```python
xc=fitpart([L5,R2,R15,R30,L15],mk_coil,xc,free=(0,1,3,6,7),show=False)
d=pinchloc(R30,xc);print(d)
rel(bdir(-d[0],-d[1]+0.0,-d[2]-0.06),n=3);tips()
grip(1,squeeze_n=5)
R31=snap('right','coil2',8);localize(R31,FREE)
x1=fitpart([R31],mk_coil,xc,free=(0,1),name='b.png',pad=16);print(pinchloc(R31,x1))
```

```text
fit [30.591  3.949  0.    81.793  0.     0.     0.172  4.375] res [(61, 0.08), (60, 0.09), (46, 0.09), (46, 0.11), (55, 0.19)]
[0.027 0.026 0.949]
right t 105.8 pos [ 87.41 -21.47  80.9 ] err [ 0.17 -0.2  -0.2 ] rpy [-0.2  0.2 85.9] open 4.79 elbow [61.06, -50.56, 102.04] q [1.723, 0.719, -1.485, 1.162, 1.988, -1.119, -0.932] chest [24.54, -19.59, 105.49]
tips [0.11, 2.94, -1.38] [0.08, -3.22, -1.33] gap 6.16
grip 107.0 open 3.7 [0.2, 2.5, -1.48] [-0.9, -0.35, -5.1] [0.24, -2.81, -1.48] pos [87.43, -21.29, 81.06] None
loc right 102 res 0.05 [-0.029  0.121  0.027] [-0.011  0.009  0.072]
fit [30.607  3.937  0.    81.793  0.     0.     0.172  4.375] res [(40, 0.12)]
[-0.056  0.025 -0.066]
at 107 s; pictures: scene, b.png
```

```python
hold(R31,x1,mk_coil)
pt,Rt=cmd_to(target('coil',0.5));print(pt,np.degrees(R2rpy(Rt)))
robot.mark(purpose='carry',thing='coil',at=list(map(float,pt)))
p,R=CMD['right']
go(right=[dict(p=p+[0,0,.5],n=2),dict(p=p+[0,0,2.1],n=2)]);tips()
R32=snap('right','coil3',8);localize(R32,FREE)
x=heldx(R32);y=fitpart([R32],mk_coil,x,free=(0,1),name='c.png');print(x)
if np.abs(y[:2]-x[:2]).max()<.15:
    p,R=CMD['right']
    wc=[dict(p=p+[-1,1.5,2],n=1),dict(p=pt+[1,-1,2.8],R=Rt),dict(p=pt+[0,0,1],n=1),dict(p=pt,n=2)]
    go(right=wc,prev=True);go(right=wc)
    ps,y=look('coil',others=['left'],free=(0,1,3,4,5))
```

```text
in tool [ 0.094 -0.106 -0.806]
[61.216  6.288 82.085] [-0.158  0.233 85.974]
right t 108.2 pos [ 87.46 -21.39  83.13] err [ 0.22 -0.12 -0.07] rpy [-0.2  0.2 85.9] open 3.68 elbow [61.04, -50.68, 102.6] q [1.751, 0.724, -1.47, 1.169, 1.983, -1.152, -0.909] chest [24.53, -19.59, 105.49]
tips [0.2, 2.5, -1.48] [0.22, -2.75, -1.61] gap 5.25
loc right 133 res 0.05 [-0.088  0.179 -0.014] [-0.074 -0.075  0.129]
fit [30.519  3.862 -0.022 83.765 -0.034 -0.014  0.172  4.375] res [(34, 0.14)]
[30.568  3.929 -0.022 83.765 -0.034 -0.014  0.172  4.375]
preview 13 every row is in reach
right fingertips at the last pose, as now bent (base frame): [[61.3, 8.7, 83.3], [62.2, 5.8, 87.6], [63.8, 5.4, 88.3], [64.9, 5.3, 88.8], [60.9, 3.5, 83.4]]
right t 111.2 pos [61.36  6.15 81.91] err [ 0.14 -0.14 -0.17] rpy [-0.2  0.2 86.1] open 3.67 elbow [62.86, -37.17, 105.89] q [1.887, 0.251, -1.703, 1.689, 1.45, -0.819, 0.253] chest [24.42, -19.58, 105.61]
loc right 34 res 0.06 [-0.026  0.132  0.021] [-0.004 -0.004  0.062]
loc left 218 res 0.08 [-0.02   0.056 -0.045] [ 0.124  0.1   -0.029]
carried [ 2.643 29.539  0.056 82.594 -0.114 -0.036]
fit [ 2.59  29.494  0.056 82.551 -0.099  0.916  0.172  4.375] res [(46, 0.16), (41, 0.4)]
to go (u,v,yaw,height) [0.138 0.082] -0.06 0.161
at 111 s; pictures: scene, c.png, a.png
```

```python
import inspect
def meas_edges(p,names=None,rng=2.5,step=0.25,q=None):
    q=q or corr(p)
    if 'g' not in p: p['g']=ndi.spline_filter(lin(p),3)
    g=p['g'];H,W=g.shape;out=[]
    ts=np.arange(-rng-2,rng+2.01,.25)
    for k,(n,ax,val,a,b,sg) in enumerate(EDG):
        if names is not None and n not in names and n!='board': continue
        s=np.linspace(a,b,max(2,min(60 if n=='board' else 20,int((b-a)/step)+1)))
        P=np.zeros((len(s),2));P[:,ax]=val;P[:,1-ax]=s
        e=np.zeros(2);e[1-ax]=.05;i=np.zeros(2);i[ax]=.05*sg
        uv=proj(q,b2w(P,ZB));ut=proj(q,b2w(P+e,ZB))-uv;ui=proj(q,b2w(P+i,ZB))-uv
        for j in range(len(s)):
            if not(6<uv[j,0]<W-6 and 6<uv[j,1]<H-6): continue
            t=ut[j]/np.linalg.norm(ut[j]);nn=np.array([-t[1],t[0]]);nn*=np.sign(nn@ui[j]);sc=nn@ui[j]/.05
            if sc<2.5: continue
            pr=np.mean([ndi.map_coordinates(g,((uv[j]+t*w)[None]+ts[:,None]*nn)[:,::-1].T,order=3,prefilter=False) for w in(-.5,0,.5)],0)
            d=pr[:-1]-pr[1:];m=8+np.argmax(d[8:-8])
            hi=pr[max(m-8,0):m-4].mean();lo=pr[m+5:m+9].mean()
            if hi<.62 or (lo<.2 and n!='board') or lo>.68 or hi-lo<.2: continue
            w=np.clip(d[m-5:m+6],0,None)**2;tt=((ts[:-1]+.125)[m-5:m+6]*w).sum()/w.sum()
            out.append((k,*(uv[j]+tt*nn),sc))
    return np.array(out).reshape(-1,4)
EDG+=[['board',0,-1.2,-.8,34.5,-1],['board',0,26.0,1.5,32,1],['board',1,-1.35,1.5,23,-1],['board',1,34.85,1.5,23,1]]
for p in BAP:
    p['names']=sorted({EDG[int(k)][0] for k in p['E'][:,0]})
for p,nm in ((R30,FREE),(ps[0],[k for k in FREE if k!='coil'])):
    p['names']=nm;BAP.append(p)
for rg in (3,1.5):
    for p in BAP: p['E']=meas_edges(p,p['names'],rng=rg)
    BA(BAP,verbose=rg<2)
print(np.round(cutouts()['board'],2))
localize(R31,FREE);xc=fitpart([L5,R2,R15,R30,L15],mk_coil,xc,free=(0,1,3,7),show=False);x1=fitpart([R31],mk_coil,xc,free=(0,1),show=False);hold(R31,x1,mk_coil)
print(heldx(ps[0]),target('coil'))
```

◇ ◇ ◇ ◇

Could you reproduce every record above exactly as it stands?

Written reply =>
```python
xc=fitpart([L5,R2,R15,R30,L15],mk_coil,xc,free=(0,1,3,6,7),show=False)
d=pinchloc(R30,xc);print(d)
rel(bdir(-d[0],-d[1]+0.0,-d[2]-0.06),n=3);tips()
grip(1,squeeze_n=5)
R31=snap('right','coil2',8);localize(R31,FREE)
x1=fitpart([R31],mk_coil,xc,free=(0,1),name='b.png',pad=16);print(pinchloc(R31,x1))
```

```text
fit [30.591  3.949  0.    81.793  0.     0.     0.172  4.375] res [(61, 0.08), (60, 0.09), (46, 0.09), (46, 0.11), (55, 0.19)]
[0.027 0.026 0.949]
right t 105.8 pos [ 87.41 -21.47  80.9 ] err [ 0.17 -0.2  -0.2 ] rpy [-0.2  0.2 85.9] open 4.79 elbow [61.06, -50.56, 102.04] q [1.723, 0.719, -1.485, 1.162, 1.988, -1.119, -0.932] chest [24.54, -19.59, 105.49]
tips [0.11, 2.94, -1.38] [0.08, -3.22, -1.33] gap 6.16
grip 107.0 open 3.7 [0.2, 2.5, -1.48] [-0.9, -0.35, -5.1] [0.24, -2.81, -1.48] pos [87.43, -21.29, 81.06] None
loc right 102 res 0.05 [-0.029  0.121  0.027] [-0.011  0.009  0.072]
fit [30.607  3.937  0.    81.793  0.     0.     0.172  4.375] res [(40, 0.12)]
[-0.056  0.025 -0.066]
at 107 s; pictures: scene, b.png
```

```python
hold(R31,x1,mk_coil)
pt,Rt=cmd_to(target('coil',0.5));print(pt,np.degrees(R2rpy(Rt)))
robot.mark(purpose='carry',thing='coil',at=list(map(float,pt)))
p,R=CMD['right']
go(right=[dict(p=p+[0,0,.5],n=2),dict(p=p+[0,0,2.1],n=2)]);tips()
R32=snap('right','coil3',8);localize(R32,FREE)
x=heldx(R32);y=fitpart([R32],mk_coil,x,free=(0,1),name='c.png');print(x)
if np.abs(y[:2]-x[:2]).max()<.15:
    p,R=CMD['right']
    wc=[dict(p=p+[-1,1.5,2],n=1),dict(p=pt+[1,-1,2.8],R=Rt),dict(p=pt+[0,0,1],n=1),dict(p=pt,n=2)]
    go(right=wc,prev=True);go(right=wc)
    ps,y=look('coil',others=['left'],free=(0,1,3,4,5))
```

```text
in tool [ 0.094 -0.106 -0.806]
[61.216  6.288 82.085] [-0.158  0.233 85.974]
right t 108.2 pos [ 87.46 -21.39  83.13] err [ 0.22 -0.12 -0.07] rpy [-0.2  0.2 85.9] open 3.68 elbow [61.04, -50.68, 102.6] q [1.751, 0.724, -1.47, 1.169, 1.983, -1.152, -0.909] chest [24.53, -19.59, 105.49]
tips [0.2, 2.5, -1.48] [0.22, -2.75, -1.61] gap 5.25
loc right 133 res 0.05 [-0.088  0.179 -0.014] [-0.074 -0.075  0.129]
fit [30.519  3.862 -0.022 83.765 -0.034 -0.014  0.172  4.375] res [(34, 0.14)]
[30.568  3.929 -0.022 83.765 -0.034 -0.014  0.172  4.375]
preview 13 every row is in reach
right fingertips at the last pose, as now bent (base frame): [[61.3, 8.7, 83.3], [62.2, 5.8, 87.6], [63.8, 5.4, 88.3], [64.9, 5.3, 88.8], [60.9, 3.5, 83.4]]
right t 111.2 pos [61.36  6.15 81.91] err [ 0.14 -0.14 -0.17] rpy [-0.2  0.2 86.1] open 3.67 elbow [62.86, -37.17, 105.89] q [1.887, 0.251, -1.703, 1.689, 1.45, -0.819, 0.253] chest [24.42, -19.58, 105.61]
loc right 34 res 0.06 [-0.026  0.132  0.021] [-0.004 -0.004  0.062]
loc left 218 res 0.08 [-0.02   0.056 -0.045] [ 0.124  0.1   -0.029]
carried [ 2.643 29.539  0.056 82.594 -0.114 -0.036]
fit [ 2.59  29.494  0.056 82.551 -0.099  0.916  0.172  4.375] res [(46, 0.16), (41, 0.4)]
to go (u,v,yaw,height) [0.138 0.082] -0.06 0.161
at 111 s; pictures: scene, c.png, a.png
```

```python
import inspect
def meas_edges(p,names=None,rng=2.5,step=0.25,q=None):
    q=q or corr(p)
    if 'g' not in p: p['g']=ndi.spline_filter(lin(p),3)
    g=p['g'];H,W=g.shape;out=[]
    ts=np.arange(-rng-2,rng+2.01,.25)
    for k,(n,ax,val,a,b,sg) in enumerate(EDG):
        if names is not None and n not in names and n!='board': continue
        s=np.linspace(a,b,max(2,min(60 if n=='board' else 20,int((b-a)/step)+1)))
        P=np.zeros((len(s),2));P[:,ax]=val;P[:,1-ax]=s
        e=np.zeros(2);e[1-ax]=.05;i=np.zeros(2);i[ax]=.05*sg
        uv=proj(q,b2w(P,ZB));ut=proj(q,b2w(P+e,ZB))-uv;ui=proj(q,b2w(P+i,ZB))-uv
        for j in range(len(s)):
            if not(6<uv[j,0]<W-6 and 6<uv[j,1]<H-6): continue
            t=ut[j]/np.linalg.norm(ut[j]);nn=np.array([-t[1],t[0]]);nn*=np.sign(nn@ui[j]);sc=nn@ui[j]/.05
            if sc<2.5: continue
            pr=np.mean([ndi.map_coordinates(g,((uv[j]+t*w)[None]+ts[:,None]*nn)[:,::-1].T,order=3,prefilter=False) for w in(-.5,0,.5)],0)
            d=pr[:-1]-pr[1:];m=8+np.argmax(d[8:-8])
            hi=pr[max(m-8,0):m-4].mean();lo=pr[m+5:m+9].mean()
            if hi<.62 or (lo<.2 and n!='board') or lo>.68 or hi-lo<.2: continue
            w=np.clip(d[m-5:m+6],0,None)**2;tt=((ts[:-1]+.125)[m-5:m+6]*w).sum()/w.sum()
            out.append((k,*(uv[j]+tt*nn),sc))
    return np.array(out).reshape(-1,4)
EDG+=[['board',0,-1.2,-.8,34.5,-1],['board',0,26.0,1.5,32,1],['board',1,-1.35,1.5,23,-1],['board',1,34.85,1.5,23,1]]
for p in BAP:
    p['names']=sorted({EDG[int(k)][0] for k in p['E'][:,0]})
for p,nm in ((R30,FREE),(ps[0],[k for k in FREE if k!='coil'])):
    p['names']=nm;BAP.append(p)
for rg in (3,1.5):
    for p in BAP: p['E']=meas_edges(p,p['names'],rng=rg)
    BA(BAP,verbose=rg<2)
print(np.round(cutouts()['board'],2))
localize(R31,FREE);xc=fitpart([L5,R2,R15,R30,L15],mk_coil,xc,free=(0,1,3,7),show=False);x1=fitpart([R31],mk_coil,xc,free=(0,1),show=False);hold(R31,x1,mk_coil)
print(heldx(ps[0]),target('coil'))
```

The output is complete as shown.